Announced Promising Data from Phase 2a Trial of SLS009 in Combination with Zanubrutinib in DLBCL: The trial, conducted and funded by GenFleet Therapeutics (Shanghai), Inc. ("Genfleet"), was an open-label single-arm multicenter Phase 2a study in China evaluating SLS009 in combination with BTK inhibitor, Brukinsa (zanubrutinib) in r/r DLBCL. The results showed an overall response rate (ORR) of 67%, more than double the expected ORR of zanubrutinib alone. Among responders, one achieved complete response (CR), while three had partial response (PR) with target lesion shrinkages of 89%, 78%, and 56%, respectively. As of the last follow-up, after the median of 4.6 (range: 1.4 – 7.4) months follow-up, median overall survival (OS) was not reached, and 6 out of 9 patients were alive. GenFleet will determine the next steps in development around lymphoma as SELLAS’ focus remains on AML and spliceosome–chromatin mutations, including ASXL1 mutations.

PIVOT – Received Preliminary Data for Pediatric Acute Lymphoblastic Leukemia (ALL) Patients Derived Xenografts (PDX): The experiment conducted and funded by the National Institute of Health (NIH) through the PIVOT program included 27 patient-derived ALL tumors from pediatric patients. Tumors were xenografted in mice in two groups: vehicle control arm and SLS009 arm. Mice were treated with a fractionated dose once per week for 6 consecutive weeks. The treatment was well tolerated. For all models, median survival was approximately tripled in the SLS009 arm compared to the vehicle control arm. SLS009 demonstrated delayed progression in 25/27 (93%) models and more than 2 times longer time to progression in 15/27 (56%) of ALL models. In addition, there were complete responses (CR) in 2 models, and in one of the two models, CR was maintained after the treatment had been completed until the end of the study (4 months).
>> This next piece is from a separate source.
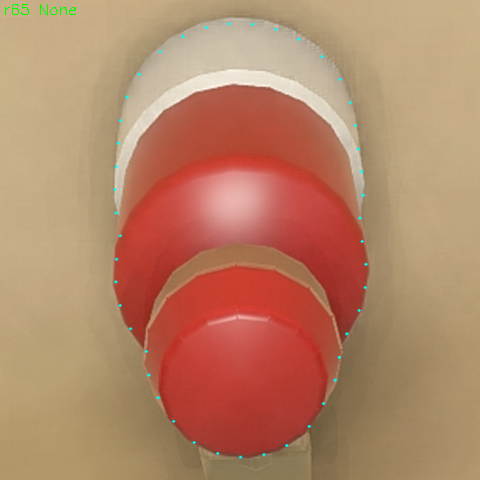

Among 7 KMT2A rearranged models, time to progression was extended in all 7 models, and in 6/7 (86%) time to progression was more than doubled.
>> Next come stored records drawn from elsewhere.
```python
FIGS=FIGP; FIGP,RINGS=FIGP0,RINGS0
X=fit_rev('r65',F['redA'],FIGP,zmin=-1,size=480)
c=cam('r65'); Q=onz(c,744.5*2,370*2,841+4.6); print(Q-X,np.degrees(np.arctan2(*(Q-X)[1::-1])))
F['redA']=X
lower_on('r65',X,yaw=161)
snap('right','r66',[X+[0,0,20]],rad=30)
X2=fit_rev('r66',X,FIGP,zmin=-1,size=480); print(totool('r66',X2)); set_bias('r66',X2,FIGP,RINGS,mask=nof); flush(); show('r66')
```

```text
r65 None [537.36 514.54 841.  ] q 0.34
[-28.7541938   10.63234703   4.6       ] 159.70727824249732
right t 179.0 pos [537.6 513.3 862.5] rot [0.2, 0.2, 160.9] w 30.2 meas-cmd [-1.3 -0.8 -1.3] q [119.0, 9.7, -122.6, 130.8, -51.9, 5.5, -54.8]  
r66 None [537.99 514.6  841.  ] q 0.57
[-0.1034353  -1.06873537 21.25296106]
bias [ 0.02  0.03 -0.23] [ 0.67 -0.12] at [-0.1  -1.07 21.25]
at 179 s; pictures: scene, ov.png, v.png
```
Raised $25.0 Million of Gross Proceeds from a Registered Direct Offering Priced At-the-Market under Nasdaq Rules: On January 28, 2025, SELLAS announced the closing of a $25 million registered direct offering with a single healthcare-focused institutional investor before deducting placement agent’s fees and related offering expenses. The net proceeds from the offering strengthens the Company’s financial position and will be used for working capital purposes and general corporate procedures, including the purchase of any pending or future acquisitions.

Financial Results for the First Quarter 2025:

R&D Expenses: Research and development expenses for the quarter ended March 31, 2025, were $3.2 million, compared to $5.1 million for the same period in 2024. The $1.9 million decrease was primarily due to decreases in clinical trial expenses, manufacturing costs, and clinical drug supply purchases, and clinical and regulatory consulting costs primarily driven by the completion of enrollment in the REGAL study in the first quarter of 2024.

G&A Expenses: General and administrative expenses for the first quarter of 2025 were $2.9 million, as compared to $4.5 million for the same period in 2024. The $1.6 million decrease was primarily attributable to a decrease in personnel related expenses driven by the initial recognition of a one-time severance charge during the three months ended March 31, 2024, and a decrease in headcount, and decreases in professional fees and other general and administrative expenses.

Net Loss: The net loss was $5.8 million for the first quarter of 2025, or a basic and diluted loss per share of $0.07, as compared to a net loss of $9.6 million for the first quarter of 2024, or a basic and diluted loss per share of $0.21.

Cash Position: As of March 31, 2025, cash and cash equivalents totaled approximately $28.4 million. Subsequent to March 31, 2025, the Company received $4.0 million in proceeds from the exercise of warrants.